Personal information
- Born: 23 April 1972 (age 54) Port Macquarie, Australia
- Height: 5 ft 5 in (1.65 m)
- Sporting nationality: Australia
- Residence: Brisbane, Australia

Career
- Turned professional: 1994
- Former tours: LPGA Tour (joined 1997) ALPG Tour (joined 1994) Ladies European Tour (1994–96)
- Professional wins: 11

Number of wins by tour
- LPGA Tour: 8
- Ladies European Tour: 3
- Other: 1

Best results in LPGA major championships
- Chevron Championship: T2: 2001
- Women's PGA C'ship: T3: 2003
- U.S. Women's Open: T8: 2006
- du Maurier Classic: T16: 1997, 2000
- Women's British Open: 2nd: 2004

= Rachel Hetherington =

Australian professional golfer (born 1972)
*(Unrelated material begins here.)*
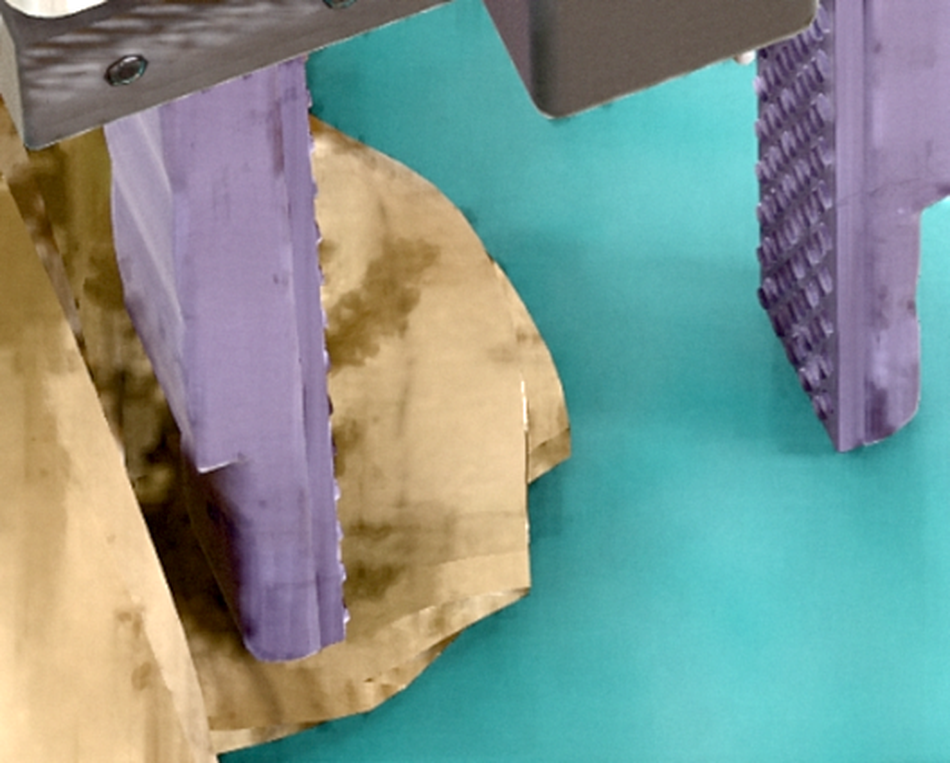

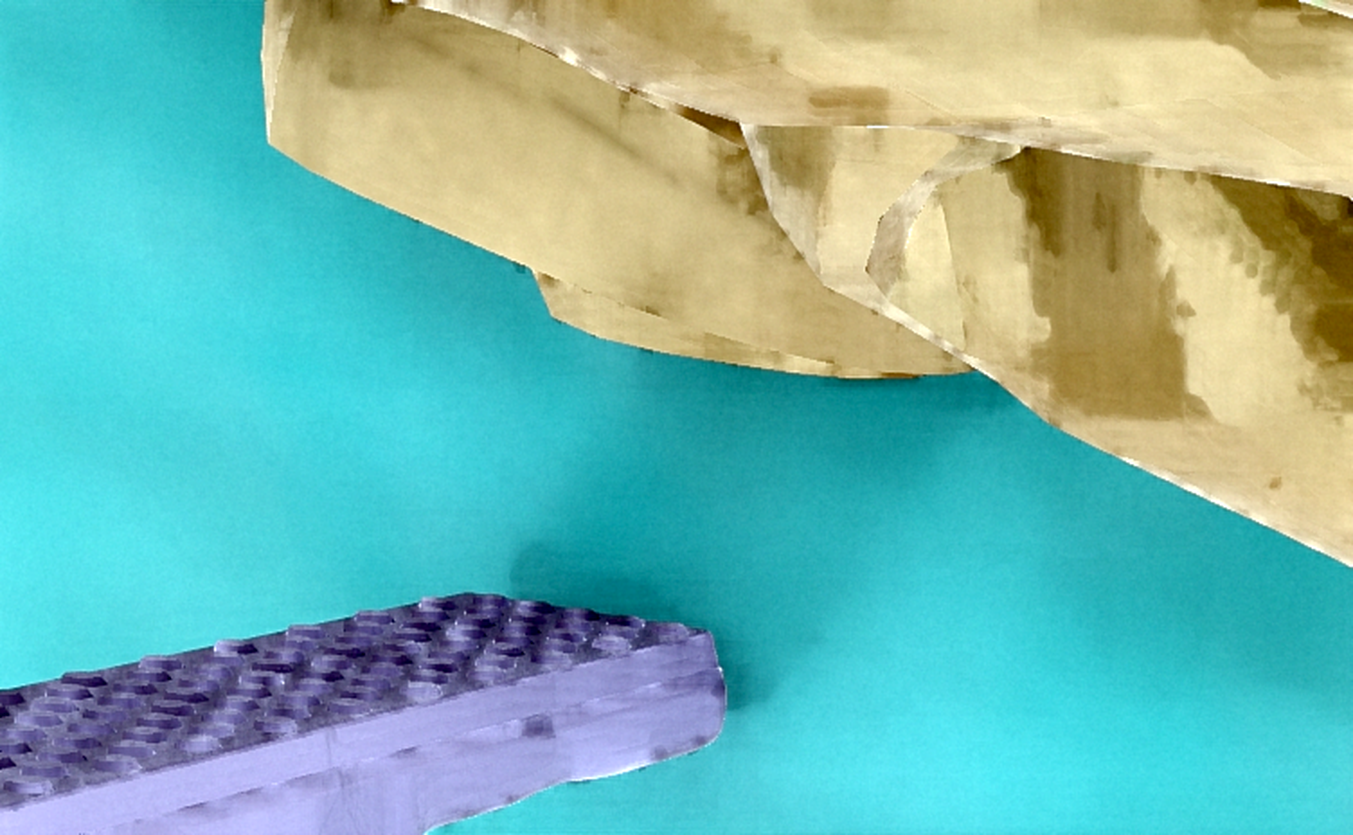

Rachel Hetherington (born 23 April 1972) is an Australian professional golfer who played on the American LPGA Tour. Hetherington played under her married name, Rachel Teske, from 2001 to 2004.

==Career overview==
Hetherington was born in Port Macquarie, Australia. One of the greatest golfers to come out of Australia, she had a very impressive career as an amateur. She was the New South Wales Junior Champion from 1989 to 1992. In 1992, she won the New South Wales Women's Amateur Championship and the Tasmanian Amateur Open.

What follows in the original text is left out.